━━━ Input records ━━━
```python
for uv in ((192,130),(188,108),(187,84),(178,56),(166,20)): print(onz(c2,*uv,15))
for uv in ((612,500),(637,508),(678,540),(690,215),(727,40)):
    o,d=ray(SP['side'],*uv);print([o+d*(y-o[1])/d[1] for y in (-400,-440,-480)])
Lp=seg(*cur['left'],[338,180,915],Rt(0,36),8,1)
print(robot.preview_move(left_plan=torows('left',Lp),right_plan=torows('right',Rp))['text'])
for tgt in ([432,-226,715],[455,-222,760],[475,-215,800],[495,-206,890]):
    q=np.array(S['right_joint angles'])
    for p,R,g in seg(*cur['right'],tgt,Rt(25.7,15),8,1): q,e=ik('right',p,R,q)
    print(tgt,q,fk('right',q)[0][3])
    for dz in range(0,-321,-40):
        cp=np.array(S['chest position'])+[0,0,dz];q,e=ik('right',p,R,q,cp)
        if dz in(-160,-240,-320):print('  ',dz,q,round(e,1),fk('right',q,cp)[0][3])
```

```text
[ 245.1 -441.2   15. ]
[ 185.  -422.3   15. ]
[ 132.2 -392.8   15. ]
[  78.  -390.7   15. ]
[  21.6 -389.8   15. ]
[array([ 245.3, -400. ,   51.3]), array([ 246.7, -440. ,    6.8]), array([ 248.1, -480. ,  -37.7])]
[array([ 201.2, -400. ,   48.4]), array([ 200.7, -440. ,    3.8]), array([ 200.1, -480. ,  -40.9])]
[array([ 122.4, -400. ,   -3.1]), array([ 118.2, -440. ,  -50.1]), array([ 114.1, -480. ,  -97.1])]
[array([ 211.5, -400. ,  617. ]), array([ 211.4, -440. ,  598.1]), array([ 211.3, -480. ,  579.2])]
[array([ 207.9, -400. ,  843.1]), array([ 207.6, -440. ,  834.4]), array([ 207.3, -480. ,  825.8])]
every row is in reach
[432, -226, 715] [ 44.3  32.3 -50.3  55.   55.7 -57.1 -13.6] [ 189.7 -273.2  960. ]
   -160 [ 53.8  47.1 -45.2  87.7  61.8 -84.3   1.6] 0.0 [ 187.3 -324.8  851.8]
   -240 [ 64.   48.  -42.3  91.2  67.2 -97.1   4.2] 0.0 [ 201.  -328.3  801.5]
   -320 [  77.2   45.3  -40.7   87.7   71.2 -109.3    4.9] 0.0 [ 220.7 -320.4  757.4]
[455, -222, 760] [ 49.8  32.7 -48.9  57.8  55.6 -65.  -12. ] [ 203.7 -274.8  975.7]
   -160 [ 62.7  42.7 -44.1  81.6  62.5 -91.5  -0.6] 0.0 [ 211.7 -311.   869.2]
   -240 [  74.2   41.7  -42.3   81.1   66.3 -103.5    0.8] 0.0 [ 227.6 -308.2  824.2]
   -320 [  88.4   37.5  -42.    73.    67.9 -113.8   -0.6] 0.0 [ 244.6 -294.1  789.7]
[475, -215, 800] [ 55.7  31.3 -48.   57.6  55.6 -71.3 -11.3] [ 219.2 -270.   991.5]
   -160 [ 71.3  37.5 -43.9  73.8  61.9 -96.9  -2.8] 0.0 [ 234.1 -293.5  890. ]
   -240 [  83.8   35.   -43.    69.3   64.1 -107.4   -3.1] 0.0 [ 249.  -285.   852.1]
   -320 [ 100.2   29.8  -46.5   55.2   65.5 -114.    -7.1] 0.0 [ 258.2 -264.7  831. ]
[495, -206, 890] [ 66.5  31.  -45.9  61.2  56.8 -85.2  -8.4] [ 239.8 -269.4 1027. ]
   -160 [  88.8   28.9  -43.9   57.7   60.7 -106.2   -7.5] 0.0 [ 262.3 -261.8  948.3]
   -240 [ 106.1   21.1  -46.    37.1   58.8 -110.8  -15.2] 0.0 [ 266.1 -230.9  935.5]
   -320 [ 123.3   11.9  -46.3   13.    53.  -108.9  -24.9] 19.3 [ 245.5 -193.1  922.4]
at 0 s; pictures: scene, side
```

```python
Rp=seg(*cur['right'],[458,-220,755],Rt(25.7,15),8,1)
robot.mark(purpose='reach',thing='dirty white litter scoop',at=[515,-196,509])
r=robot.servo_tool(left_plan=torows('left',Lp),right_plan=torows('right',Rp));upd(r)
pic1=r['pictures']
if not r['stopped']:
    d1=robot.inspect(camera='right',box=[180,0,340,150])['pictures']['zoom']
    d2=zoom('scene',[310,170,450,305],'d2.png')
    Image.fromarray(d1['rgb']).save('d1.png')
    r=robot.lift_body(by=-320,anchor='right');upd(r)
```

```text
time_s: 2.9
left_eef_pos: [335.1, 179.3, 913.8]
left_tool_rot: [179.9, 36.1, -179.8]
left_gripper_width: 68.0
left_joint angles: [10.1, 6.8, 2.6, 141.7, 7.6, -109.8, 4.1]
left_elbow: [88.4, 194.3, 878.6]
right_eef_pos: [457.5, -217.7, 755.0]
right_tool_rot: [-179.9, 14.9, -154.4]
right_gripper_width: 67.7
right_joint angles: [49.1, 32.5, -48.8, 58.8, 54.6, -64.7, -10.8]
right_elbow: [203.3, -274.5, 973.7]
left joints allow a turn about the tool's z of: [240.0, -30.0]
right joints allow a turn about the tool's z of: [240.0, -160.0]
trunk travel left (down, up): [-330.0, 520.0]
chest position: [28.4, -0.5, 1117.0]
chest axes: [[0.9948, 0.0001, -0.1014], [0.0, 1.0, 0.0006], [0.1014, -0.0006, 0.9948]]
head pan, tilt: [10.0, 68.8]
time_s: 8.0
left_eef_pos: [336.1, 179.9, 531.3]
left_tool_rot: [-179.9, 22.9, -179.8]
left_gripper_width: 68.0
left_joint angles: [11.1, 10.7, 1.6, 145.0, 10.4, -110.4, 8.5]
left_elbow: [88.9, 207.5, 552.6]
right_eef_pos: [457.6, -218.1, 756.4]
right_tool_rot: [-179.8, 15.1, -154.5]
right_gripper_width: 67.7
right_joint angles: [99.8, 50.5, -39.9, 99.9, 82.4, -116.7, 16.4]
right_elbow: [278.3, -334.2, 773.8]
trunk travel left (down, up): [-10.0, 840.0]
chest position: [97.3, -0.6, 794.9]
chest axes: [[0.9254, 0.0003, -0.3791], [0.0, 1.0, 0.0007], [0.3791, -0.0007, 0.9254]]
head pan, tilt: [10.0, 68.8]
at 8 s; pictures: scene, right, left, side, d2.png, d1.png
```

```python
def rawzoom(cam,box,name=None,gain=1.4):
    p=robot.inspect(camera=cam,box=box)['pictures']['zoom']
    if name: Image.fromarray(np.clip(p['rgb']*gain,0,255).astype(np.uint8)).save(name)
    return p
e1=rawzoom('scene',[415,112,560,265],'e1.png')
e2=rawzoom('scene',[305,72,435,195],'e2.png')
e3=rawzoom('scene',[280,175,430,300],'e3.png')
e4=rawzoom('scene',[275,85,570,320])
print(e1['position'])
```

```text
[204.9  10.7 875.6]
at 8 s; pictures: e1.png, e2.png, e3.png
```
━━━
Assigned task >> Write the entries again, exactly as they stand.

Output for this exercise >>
```python
for uv in ((192,130),(188,108),(187,84),(178,56),(166,20)): print(onz(c2,*uv,15))
for uv in ((612,500),(637,508),(678,540),(690,215),(727,40)):
    o,d=ray(SP['side'],*uv);print([o+d*(y-o[1])/d[1] for y in (-400,-440,-480)])
Lp=seg(*cur['left'],[338,180,915],Rt(0,36),8,1)
print(robot.preview_move(left_plan=torows('left',Lp),right_plan=torows('right',Rp))['text'])
for tgt in ([432,-226,715],[455,-222,760],[475,-215,800],[495,-206,890]):
    q=np.array(S['right_joint angles'])
    for p,R,g in seg(*cur['right'],tgt,Rt(25.7,15),8,1): q,e=ik('right',p,R,q)
    print(tgt,q,fk('right',q)[0][3])
    for dz in range(0,-321,-40):
        cp=np.array(S['chest position'])+[0,0,dz];q,e=ik('right',p,R,q,cp)
        if dz in(-160,-240,-320):print('  ',dz,q,round(e,1),fk('right',q,cp)[0][3])
```

```text
[ 245.1 -441.2   15. ]
[ 185.  -422.3   15. ]
[ 132.2 -392.8   15. ]
[  78.  -390.7   15. ]
[  21.6 -389.8   15. ]
[array([ 245.3, -400. ,   51.3]), array([ 246.7, -440. ,    6.8]), array([ 248.1, -480. ,  -37.7])]
[array([ 201.2, -400. ,   48.4]), array([ 200.7, -440. ,    3.8]), array([ 200.1, -480. ,  -40.9])]
[array([ 122.4, -400. ,   -3.1]), array([ 118.2, -440. ,  -50.1]), array([ 114.1, -480. ,  -97.1])]
[array([ 211.5, -400. ,  617. ]), array([ 211.4, -440. ,  598.1]), array([ 211.3, -480. ,  579.2])]
[array([ 207.9, -400. ,  843.1]), array([ 207.6, -440. ,  834.4]), array([ 207.3, -480. ,  825.8])]
every row is in reach
[432, -226, 715] [ 44.3  32.3 -50.3  55.   55.7 -57.1 -13.6] [ 189.7 -273.2  960. ]
   -160 [ 53.8  47.1 -45.2  87.7  61.8 -84.3   1.6] 0.0 [ 187.3 -324.8  851.8]
   -240 [ 64.   48.  -42.3  91.2  67.2 -97.1   4.2] 0.0 [ 201.  -328.3  801.5]
   -320 [  77.2   45.3  -40.7   87.7   71.2 -109.3    4.9] 0.0 [ 220.7 -320.4  757.4]
[455, -222, 760] [ 49.8  32.7 -48.9  57.8  55.6 -65.  -12. ] [ 203.7 -274.8  975.7]
   -160 [ 62.7  42.7 -44.1  81.6  62.5 -91.5  -0.6] 0.0 [ 211.7 -311.   869.2]
   -240 [  74.2   41.7  -42.3   81.1   66.3 -103.5    0.8] 0.0 [ 227.6 -308.2  824.2]
   -320 [  88.4   37.5  -42.    73.    67.9 -113.8   -0.6] 0.0 [ 244.6 -294.1  789.7]
[475, -215, 800] [ 55.7  31.3 -48.   57.6  55.6 -71.3 -11.3] [ 219.2 -270.   991.5]
   -160 [ 71.3  37.5 -43.9  73.8  61.9 -96.9  -2.8] 0.0 [ 234.1 -293.5  890. ]
   -240 [  83.8   35.   -43.    69.3   64.1 -107.4   -3.1] 0.0 [ 249.  -285.   852.1]
   -320 [ 100.2   29.8  -46.5   55.2   65.5 -114.    -7.1] 0.0 [ 258.2 -264.7  831. ]
[495, -206, 890] [ 66.5  31.  -45.9  61.2  56.8 -85.2  -8.4] [ 239.8 -269.4 1027. ]
   -160 [  88.8   28.9  -43.9   57.7   60.7 -106.2   -7.5] 0.0 [ 262.3 -261.8  948.3]
   -240 [ 106.1   21.1  -46.    37.1   58.8 -110.8  -15.2] 0.0 [ 266.1 -230.9  935.5]
   -320 [ 123.3   11.9  -46.3   13.    53.  -108.9  -24.9] 19.3 [ 245.5 -193.1  922.4]
at 0 s; pictures: scene, side
```

```python
Rp=seg(*cur['right'],[458,-220,755],Rt(25.7,15),8,1)
robot.mark(purpose='reach',thing='dirty white litter scoop',at=[515,-196,509])
r=robot.servo_tool(left_plan=torows('left',Lp),right_plan=torows('right',Rp));upd(r)
pic1=r['pictures']
if not r['stopped']:
    d1=robot.inspect(camera='right',box=[180,0,340,150])['pictures']['zoom']
    d2=zoom('scene',[310,170,450,305],'d2.png')
    Image.fromarray(d1['rgb']).save('d1.png')
    r=robot.lift_body(by=-320,anchor='right');upd(r)
```

```text
time_s: 2.9
left_eef_pos: [335.1, 179.3, 913.8]
left_tool_rot: [179.9, 36.1, -179.8]
left_gripper_width: 68.0
left_joint angles: [10.1, 6.8, 2.6, 141.7, 7.6, -109.8, 4.1]
left_elbow: [88.4, 194.3, 878.6]
right_eef_pos: [457.5, -217.7, 755.0]
right_tool_rot: [-179.9, 14.9, -154.4]
right_gripper_width: 67.7
right_joint angles: [49.1, 32.5, -48.8, 58.8, 54.6, -64.7, -10.8]
right_elbow: [203.3, -274.5, 973.7]
left joints allow a turn about the tool's z of: [240.0, -30.0]
right joints allow a turn about the tool's z of: [240.0, -160.0]
trunk travel left (down, up): [-330.0, 520.0]
chest position: [28.4, -0.5, 1117.0]
chest axes: [[0.9948, 0.0001, -0.1014], [0.0, 1.0, 0.0006], [0.1014, -0.0006, 0.9948]]
head pan, tilt: [10.0, 68.8]
time_s: 8.0
left_eef_pos: [336.1, 179.9, 531.3]
left_tool_rot: [-179.9, 22.9, -179.8]
left_gripper_width: 68.0
left_joint angles: [11.1, 10.7, 1.6, 145.0, 10.4, -110.4, 8.5]
left_elbow: [88.9, 207.5, 552.6]
right_eef_pos: [457.6, -218.1, 756.4]
right_tool_rot: [-179.8, 15.1, -154.5]
right_gripper_width: 67.7
right_joint angles: [99.8, 50.5, -39.9, 99.9, 82.4, -116.7, 16.4]
right_elbow: [278.3, -334.2, 773.8]
trunk travel left (down, up): [-10.0, 840.0]
chest position: [97.3, -0.6, 794.9]
chest axes: [[0.9254, 0.0003, -0.3791], [0.0, 1.0, 0.0007], [0.3791, -0.0007, 0.9254]]
head pan, tilt: [10.0, 68.8]
at 8 s; pictures: scene, right, left, side, d2.png, d1.png
```

```python
def rawzoom(cam,box,name=None,gain=1.4):
    p=robot.inspect(camera=cam,box=box)['pictures']['zoom']
    if name: Image.fromarray(np.clip(p['rgb']*gain,0,255).astype(np.uint8)).save(name)
    return p
e1=rawzoom('scene',[415,112,560,265],'e1.png')
e2=rawzoom('scene',[305,72,435,195],'e2.png')
e3=rawzoom('scene',[280,175,430,300],'e3.png')
e4=rawzoom('scene',[275,85,570,320])
print(e1['position'])
```

```text
[204.9  10.7 875.6]
at 8 s; pictures: e1.png, e2.png, e3.png
```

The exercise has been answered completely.